And more stuff - 5 January 2011
Jan. 6th, 2011 11:51 am![[personal profile]](https://www.dreamwidth.org/img/silk/identity/user.png)
Good day, time travel experts. Recognize that the Tenth Doctor is marrying his daughter, who is in real life the daughter of the Fifth Doctor. And if you don't know Doctor Who, that made zero sense and is not funny at all.
In the world of sport, because Michigan fans require their football team to win twelve games every year, even after a coaching change, football coach Rich Rodriguez has fired after his third year of coaching.
A new version of Huckleberry Finn coming out has replaced the word "nigger" with the world "slave" in an attempt to get it back into classrooms to be taught. The bowdlerizer claims he did it not to make the books raceblind, but to make it so that teachers will be able to teach the book without everything fixating on the racial slurs.
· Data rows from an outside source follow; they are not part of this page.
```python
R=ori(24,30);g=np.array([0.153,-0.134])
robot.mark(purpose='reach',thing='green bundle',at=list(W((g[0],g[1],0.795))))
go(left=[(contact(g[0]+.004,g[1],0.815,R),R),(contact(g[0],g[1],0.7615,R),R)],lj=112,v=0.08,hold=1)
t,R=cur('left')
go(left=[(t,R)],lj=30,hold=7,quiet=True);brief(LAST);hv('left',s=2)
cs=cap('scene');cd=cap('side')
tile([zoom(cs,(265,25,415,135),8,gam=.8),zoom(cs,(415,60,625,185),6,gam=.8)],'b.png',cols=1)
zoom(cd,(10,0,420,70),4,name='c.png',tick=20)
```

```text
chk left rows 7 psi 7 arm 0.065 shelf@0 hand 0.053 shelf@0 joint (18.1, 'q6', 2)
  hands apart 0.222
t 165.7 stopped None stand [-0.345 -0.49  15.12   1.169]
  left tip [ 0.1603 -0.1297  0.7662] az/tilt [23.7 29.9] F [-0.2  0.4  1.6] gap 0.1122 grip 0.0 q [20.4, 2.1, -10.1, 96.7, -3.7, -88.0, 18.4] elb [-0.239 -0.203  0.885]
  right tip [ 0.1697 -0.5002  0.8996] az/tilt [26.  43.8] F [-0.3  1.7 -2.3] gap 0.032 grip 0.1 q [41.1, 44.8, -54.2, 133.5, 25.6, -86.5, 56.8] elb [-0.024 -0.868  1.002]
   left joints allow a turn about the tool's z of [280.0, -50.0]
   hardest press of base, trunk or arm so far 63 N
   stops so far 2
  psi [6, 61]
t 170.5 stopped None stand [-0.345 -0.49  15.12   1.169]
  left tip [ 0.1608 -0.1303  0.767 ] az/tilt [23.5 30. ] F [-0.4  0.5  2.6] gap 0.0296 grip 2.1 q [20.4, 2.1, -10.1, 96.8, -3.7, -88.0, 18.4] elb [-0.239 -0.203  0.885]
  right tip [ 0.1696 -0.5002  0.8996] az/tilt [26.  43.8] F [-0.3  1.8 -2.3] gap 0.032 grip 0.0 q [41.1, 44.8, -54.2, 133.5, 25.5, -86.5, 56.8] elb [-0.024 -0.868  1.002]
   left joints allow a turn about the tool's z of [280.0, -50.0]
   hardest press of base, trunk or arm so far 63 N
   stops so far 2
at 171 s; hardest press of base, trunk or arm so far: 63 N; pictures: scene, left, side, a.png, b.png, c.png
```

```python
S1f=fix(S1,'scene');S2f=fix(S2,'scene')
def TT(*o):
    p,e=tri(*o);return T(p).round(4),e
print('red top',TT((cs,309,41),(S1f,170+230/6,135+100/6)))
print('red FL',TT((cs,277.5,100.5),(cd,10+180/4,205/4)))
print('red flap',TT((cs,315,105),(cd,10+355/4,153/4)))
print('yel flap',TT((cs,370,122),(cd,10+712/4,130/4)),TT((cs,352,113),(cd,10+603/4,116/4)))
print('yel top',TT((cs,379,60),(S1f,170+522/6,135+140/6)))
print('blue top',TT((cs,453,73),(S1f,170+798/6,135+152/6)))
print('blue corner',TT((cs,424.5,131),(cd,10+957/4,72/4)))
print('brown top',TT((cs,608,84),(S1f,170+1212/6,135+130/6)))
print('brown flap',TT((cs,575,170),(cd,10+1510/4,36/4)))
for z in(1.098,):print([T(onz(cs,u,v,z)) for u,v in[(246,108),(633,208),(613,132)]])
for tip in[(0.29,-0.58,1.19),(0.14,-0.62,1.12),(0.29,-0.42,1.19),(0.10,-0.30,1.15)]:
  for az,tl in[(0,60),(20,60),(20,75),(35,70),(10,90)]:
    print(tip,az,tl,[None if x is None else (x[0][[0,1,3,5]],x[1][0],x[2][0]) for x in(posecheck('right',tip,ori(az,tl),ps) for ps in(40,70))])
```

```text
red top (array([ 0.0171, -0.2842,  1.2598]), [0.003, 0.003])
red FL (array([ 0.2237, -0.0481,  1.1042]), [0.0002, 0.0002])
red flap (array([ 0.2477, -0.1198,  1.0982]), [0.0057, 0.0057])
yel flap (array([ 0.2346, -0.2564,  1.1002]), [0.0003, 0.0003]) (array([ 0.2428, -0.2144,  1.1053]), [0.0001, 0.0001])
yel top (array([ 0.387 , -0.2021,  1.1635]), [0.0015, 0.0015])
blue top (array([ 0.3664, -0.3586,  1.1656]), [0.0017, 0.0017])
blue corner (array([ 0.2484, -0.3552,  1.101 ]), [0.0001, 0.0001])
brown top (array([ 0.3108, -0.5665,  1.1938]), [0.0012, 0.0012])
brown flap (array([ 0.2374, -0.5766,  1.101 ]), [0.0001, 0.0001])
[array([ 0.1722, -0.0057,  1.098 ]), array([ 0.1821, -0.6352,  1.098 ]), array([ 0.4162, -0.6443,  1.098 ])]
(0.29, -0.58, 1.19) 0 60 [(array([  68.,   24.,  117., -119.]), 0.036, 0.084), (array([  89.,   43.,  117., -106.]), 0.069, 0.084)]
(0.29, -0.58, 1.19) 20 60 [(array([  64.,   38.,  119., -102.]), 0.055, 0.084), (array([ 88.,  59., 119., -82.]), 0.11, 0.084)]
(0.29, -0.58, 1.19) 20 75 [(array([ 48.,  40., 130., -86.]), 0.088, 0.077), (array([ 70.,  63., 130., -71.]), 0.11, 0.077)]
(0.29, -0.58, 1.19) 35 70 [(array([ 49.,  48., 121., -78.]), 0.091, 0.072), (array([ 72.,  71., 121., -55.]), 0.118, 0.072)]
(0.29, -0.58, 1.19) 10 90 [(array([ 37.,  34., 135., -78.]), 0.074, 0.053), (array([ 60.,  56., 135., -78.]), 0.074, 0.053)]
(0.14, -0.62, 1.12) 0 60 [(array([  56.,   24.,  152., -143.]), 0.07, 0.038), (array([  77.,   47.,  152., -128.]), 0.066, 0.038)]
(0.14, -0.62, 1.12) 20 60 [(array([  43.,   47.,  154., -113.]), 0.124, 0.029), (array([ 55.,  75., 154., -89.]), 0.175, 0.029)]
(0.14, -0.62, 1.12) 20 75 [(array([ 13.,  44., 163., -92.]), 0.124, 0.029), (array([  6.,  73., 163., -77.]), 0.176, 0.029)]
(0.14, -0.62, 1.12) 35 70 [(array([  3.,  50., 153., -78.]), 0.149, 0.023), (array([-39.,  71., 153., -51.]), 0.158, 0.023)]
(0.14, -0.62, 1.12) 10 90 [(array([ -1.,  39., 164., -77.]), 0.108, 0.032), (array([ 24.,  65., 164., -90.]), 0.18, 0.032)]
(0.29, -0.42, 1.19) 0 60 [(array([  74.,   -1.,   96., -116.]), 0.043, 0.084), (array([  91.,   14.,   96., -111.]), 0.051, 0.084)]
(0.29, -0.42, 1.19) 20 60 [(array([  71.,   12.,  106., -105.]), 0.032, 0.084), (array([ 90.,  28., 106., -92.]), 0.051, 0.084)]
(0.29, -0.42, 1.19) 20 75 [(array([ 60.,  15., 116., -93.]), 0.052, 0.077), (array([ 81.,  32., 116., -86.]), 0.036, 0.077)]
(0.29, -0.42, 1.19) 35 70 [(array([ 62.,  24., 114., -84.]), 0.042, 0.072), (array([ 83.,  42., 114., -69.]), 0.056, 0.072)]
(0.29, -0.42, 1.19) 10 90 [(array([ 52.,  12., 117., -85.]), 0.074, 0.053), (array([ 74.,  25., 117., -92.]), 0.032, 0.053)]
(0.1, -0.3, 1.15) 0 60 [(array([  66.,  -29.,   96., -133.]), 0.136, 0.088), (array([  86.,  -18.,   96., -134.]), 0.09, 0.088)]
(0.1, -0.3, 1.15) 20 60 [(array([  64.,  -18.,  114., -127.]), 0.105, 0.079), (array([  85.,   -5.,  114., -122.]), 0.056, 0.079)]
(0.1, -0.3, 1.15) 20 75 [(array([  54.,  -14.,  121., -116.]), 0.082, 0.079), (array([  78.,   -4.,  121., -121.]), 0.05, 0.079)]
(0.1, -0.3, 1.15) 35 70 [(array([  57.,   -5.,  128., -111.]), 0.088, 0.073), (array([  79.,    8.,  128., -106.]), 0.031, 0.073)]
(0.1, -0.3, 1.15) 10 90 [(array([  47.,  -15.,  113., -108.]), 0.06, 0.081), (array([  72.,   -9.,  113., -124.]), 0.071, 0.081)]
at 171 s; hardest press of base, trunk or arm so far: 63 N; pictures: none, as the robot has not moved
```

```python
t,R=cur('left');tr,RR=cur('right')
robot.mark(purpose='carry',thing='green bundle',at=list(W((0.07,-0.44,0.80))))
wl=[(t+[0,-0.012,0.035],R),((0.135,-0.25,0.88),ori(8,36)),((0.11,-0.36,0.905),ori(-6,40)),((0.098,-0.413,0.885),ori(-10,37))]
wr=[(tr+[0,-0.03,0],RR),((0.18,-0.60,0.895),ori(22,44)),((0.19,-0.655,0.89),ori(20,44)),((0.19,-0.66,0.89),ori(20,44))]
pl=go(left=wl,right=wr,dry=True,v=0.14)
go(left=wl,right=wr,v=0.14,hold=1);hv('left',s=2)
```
Missing from the discussion is how we came to a society where a single word could get taken out of context sufficiently that the book itself is lost, and what kind of schooling we're getting when we're apparently unwilling to face head-on the use of derogatory langauge in our literature. Critical thinking and reading is served better with books that skew toward controversy and obscenity, not away.
Finally, The Dead Pool claims Gerry Rafferty, singer-songwriter, at 63.
Out in the world today, GQ gets to analyze the report of Dubai police documenting a Mossad hit job on one of the citizens of the city. The fact that there is reporting on it indicates how badly things were bungled in terms of blown covers.
Pictures of a military jet protoype surfaced from China in anticipation of a visit from the United States Secretary of Defense to try and lower tensions.
Morocco broke up what it says is an al-Qaeda linked terrorist cell of 27 people and three weapons caches. Which could be counted as positive progress. Israel, on the other hand, is investigating groups opposed to the Israeli Defense Forces as suspected terrorist-tied places, proving that the government heartily believes If You're Not With Us, You're With The Terrorists.
And finally, The Bishop of Rome indicated that he's concerned about the growth of child pornography, soemthing he thinks is being mainstreamed, but that priests abusing children wasn't a big deal until the 1970s, and then it was suddenly a big issue. Not exactly inspiring confidence in his leadership of the Vatican and the Catholic Church, I sez.
Domestically, all hail the new Congress, hooray.
The Chick-Fil-A company, long known as a supporter of conservative Christian causes (read their wrappers, for example), has backed a series of anti-gay marriage conferences in Pennsylvania.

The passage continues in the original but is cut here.